This question is from Foundations of mathematical analysis by Richard Johnsonbaugh
The thing with this question is that there is a question that seems to prove the opposite claim Prove the map has a fixed point - someone look into this
How should one go about dealing with this question?
On
HINT: Let $p$ be the fixed point guaranteed by the earlier question. Show that there is an $x\in X$ that maximizes $d(p,x)$. Then show that $x\notin f[X]$.
On
This probably works.
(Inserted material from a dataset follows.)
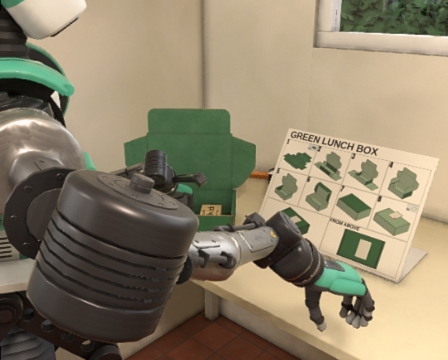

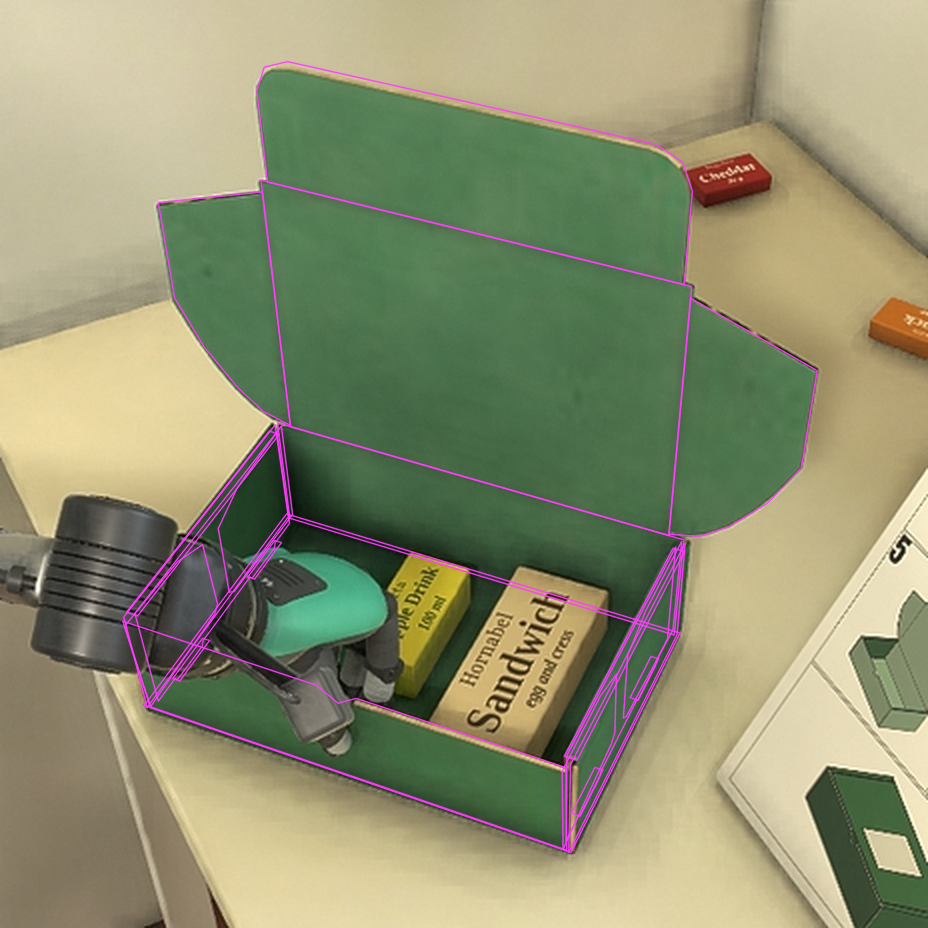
Define a distance function $r:M\rightarrow M$ such that $$ r(x,y) = d(x,y). $$ Note that $r(\cdot)$ is a continuous function, whose proof can be seen here: Is the distance function in a metric space (uniformly) continuous?
Thus, since $r$ is continuous on compact $M$, it attains its supremum, say at $(x^\ast, y^\ast)$. Note that $f(x^\ast),f(y^\ast)\in M$, which means that $$ r(f(x^\ast),f(y^\ast)) = d(f(x^\ast),f(y^\ast)) \leq d(x^\ast, y^\ast) $$ by definition of $(x^\ast, y^\ast)$ resulting in a contradiction.
Suppose that $f: M \to M $ was onto. Then for every $x,y \in M$ $x \not=y$, there exists an $x',y' \in M$ s.t. $f(x')=x$ and $f(y')=y$. Then $$d(x,y)=d(f(x'),f(y'))\leq c d(x',y')<d(x',y').$$
Let $B=\max_{x,y \in M^2} d(x,y)$, this exists since $M$ is compact and $d:M^2 \to \mathbb{R}$ is continuous. But, by the above fact, for any $x,y \in M$ there exist an $x',y'$ s.t. $$d(x,y)<d(x',y'),$$ which contradicts the existence of a maximizer $B$.